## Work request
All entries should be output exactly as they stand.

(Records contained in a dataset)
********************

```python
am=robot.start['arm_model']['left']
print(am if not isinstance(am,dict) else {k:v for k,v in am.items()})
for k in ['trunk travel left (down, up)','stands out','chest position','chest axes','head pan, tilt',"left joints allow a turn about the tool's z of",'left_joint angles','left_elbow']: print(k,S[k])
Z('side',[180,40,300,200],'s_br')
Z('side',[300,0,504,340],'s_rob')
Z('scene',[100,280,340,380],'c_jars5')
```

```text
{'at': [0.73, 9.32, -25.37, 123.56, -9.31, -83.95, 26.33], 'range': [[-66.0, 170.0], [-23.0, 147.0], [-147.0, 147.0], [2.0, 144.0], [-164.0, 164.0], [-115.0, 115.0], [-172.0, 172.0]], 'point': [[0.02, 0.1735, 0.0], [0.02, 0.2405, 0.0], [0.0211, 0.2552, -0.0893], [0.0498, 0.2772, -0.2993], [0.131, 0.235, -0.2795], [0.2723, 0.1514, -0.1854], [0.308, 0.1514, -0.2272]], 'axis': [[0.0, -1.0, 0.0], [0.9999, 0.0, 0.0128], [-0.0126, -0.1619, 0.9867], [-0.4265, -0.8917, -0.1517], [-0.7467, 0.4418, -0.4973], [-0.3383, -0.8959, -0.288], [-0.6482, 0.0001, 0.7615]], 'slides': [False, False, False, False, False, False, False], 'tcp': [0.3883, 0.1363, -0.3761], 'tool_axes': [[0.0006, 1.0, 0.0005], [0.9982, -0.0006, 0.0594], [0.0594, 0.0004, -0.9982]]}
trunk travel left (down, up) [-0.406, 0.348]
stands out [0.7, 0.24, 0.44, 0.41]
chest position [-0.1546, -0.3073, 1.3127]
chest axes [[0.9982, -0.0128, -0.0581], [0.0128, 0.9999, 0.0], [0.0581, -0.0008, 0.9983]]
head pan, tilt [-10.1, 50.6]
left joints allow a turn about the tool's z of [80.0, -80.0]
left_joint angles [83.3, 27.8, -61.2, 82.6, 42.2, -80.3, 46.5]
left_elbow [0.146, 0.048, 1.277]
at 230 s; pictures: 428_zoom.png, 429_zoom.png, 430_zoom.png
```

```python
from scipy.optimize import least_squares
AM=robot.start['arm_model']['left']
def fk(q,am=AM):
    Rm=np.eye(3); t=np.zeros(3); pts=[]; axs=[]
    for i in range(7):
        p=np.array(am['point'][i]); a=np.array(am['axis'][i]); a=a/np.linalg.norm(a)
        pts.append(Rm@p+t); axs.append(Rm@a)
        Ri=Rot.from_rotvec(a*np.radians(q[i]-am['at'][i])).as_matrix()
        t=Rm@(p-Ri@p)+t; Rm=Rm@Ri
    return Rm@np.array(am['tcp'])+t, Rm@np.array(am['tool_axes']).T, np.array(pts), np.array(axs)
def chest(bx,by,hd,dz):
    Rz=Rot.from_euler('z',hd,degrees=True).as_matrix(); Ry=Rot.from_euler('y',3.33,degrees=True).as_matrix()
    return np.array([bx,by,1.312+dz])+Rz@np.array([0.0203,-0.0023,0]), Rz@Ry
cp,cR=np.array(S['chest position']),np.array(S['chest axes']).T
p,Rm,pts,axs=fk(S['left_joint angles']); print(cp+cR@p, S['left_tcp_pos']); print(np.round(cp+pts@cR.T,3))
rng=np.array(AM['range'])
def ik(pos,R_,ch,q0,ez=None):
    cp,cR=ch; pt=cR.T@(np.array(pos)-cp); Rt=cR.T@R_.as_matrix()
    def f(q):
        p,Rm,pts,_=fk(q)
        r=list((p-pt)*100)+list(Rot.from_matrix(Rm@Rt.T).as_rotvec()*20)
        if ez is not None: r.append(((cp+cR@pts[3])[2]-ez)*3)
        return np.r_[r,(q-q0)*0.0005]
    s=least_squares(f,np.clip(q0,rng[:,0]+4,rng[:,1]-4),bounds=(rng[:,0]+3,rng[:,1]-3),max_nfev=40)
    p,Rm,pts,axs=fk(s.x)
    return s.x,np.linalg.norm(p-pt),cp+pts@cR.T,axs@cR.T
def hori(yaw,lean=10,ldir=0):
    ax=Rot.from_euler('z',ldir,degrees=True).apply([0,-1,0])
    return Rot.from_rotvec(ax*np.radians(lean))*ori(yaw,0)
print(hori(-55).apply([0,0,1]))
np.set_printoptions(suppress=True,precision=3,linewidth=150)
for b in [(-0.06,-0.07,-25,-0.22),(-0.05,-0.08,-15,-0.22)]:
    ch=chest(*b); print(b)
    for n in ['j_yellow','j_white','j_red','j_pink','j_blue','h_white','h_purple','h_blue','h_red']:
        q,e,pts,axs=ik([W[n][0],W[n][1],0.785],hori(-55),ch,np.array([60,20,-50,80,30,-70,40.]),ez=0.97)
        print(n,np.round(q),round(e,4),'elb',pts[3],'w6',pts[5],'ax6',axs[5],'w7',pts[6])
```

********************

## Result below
```python
am=robot.start['arm_model']['left']
print(am if not isinstance(am,dict) else {k:v for k,v in am.items()})
for k in ['trunk travel left (down, up)','stands out','chest position','chest axes','head pan, tilt',"left joints allow a turn about the tool's z of",'left_joint angles','left_elbow']: print(k,S[k])
Z('side',[180,40,300,200],'s_br')
Z('side',[300,0,504,340],'s_rob')
Z('scene',[100,280,340,380],'c_jars5')
```

```text
{'at': [0.73, 9.32, -25.37, 123.56, -9.31, -83.95, 26.33], 'range': [[-66.0, 170.0], [-23.0, 147.0], [-147.0, 147.0], [2.0, 144.0], [-164.0, 164.0], [-115.0, 115.0], [-172.0, 172.0]], 'point': [[0.02, 0.1735, 0.0], [0.02, 0.2405, 0.0], [0.0211, 0.2552, -0.0893], [0.0498, 0.2772, -0.2993], [0.131, 0.235, -0.2795], [0.2723, 0.1514, -0.1854], [0.308, 0.1514, -0.2272]], 'axis': [[0.0, -1.0, 0.0], [0.9999, 0.0, 0.0128], [-0.0126, -0.1619, 0.9867], [-0.4265, -0.8917, -0.1517], [-0.7467, 0.4418, -0.4973], [-0.3383, -0.8959, -0.288], [-0.6482, 0.0001, 0.7615]], 'slides': [False, False, False, False, False, False, False], 'tcp': [0.3883, 0.1363, -0.3761], 'tool_axes': [[0.0006, 1.0, 0.0005], [0.9982, -0.0006, 0.0594], [0.0594, 0.0004, -0.9982]]}
trunk travel left (down, up) [-0.406, 0.348]
stands out [0.7, 0.24, 0.44, 0.41]
chest position [-0.1546, -0.3073, 1.3127]
chest axes [[0.9982, -0.0128, -0.0581], [0.0128, 0.9999, 0.0], [0.0581, -0.0008, 0.9983]]
head pan, tilt [-10.1, 50.6]
left joints allow a turn about the tool's z of [80.0, -80.0]
left_joint angles [83.3, 27.8, -61.2, 82.6, 42.2, -80.3, 46.5]
left_elbow [0.146, 0.048, 1.277]
at 230 s; pictures: 428_zoom.png, 429_zoom.png, 430_zoom.png
```

```python
from scipy.optimize import least_squares
AM=robot.start['arm_model']['left']
def fk(q,am=AM):
    Rm=np.eye(3); t=np.zeros(3); pts=[]; axs=[]
    for i in range(7):
        p=np.array(am['point'][i]); a=np.array(am['axis'][i]); a=a/np.linalg.norm(a)
        pts.append(Rm@p+t); axs.append(Rm@a)
        Ri=Rot.from_rotvec(a*np.radians(q[i]-am['at'][i])).as_matrix()
        t=Rm@(p-Ri@p)+t; Rm=Rm@Ri
    return Rm@np.array(am['tcp'])+t, Rm@np.array(am['tool_axes']).T, np.array(pts), np.array(axs)
def chest(bx,by,hd,dz):
    Rz=Rot.from_euler('z',hd,degrees=True).as_matrix(); Ry=Rot.from_euler('y',3.33,degrees=True).as_matrix()
    return np.array([bx,by,1.312+dz])+Rz@np.array([0.0203,-0.0023,0]), Rz@Ry
cp,cR=np.array(S['chest position']),np.array(S['chest axes']).T
p,Rm,pts,axs=fk(S['left_joint angles']); print(cp+cR@p, S['left_tcp_pos']); print(np.round(cp+pts@cR.T,3))
rng=np.array(AM['range'])
def ik(pos,R_,ch,q0,ez=None):
    cp,cR=ch; pt=cR.T@(np.array(pos)-cp); Rt=cR.T@R_.as_matrix()
    def f(q):
        p,Rm,pts,_=fk(q)
        r=list((p-pt)*100)+list(Rot.from_matrix(Rm@Rt.T).as_rotvec()*20)
        if ez is not None: r.append(((cp+cR@pts[3])[2]-ez)*3)
        return np.r_[r,(q-q0)*0.0005]
    s=least_squares(f,np.clip(q0,rng[:,0]+4,rng[:,1]-4),bounds=(rng[:,0]+3,rng[:,1]-3),max_nfev=40)
    p,Rm,pts,axs=fk(s.x)
    return s.x,np.linalg.norm(p-pt),cp+pts@cR.T,axs@cR.T
def hori(yaw,lean=10,ldir=0):
    ax=Rot.from_euler('z',ldir,degrees=True).apply([0,-1,0])
    return Rot.from_rotvec(ax*np.radians(lean))*ori(yaw,0)
print(hori(-55).apply([0,0,1]))
np.set_printoptions(suppress=True,precision=3,linewidth=150)
for b in [(-0.06,-0.07,-25,-0.22),(-0.05,-0.08,-15,-0.22)]:
    ch=chest(*b); print(b)
    for n in ['j_yellow','j_white','j_red','j_pink','j_blue','h_white','h_purple','h_blue','h_red']:
        q,e,pts,axs=ik([W[n][0],W[n][1],0.785],hori(-55),ch,np.array([60,20,-50,80,30,-70,40.]),ez=0.97)
        print(n,np.round(q),round(e,4),'elb',pts[3],'w6',pts[5],'ax6',axs[5],'w7',pts[6])
```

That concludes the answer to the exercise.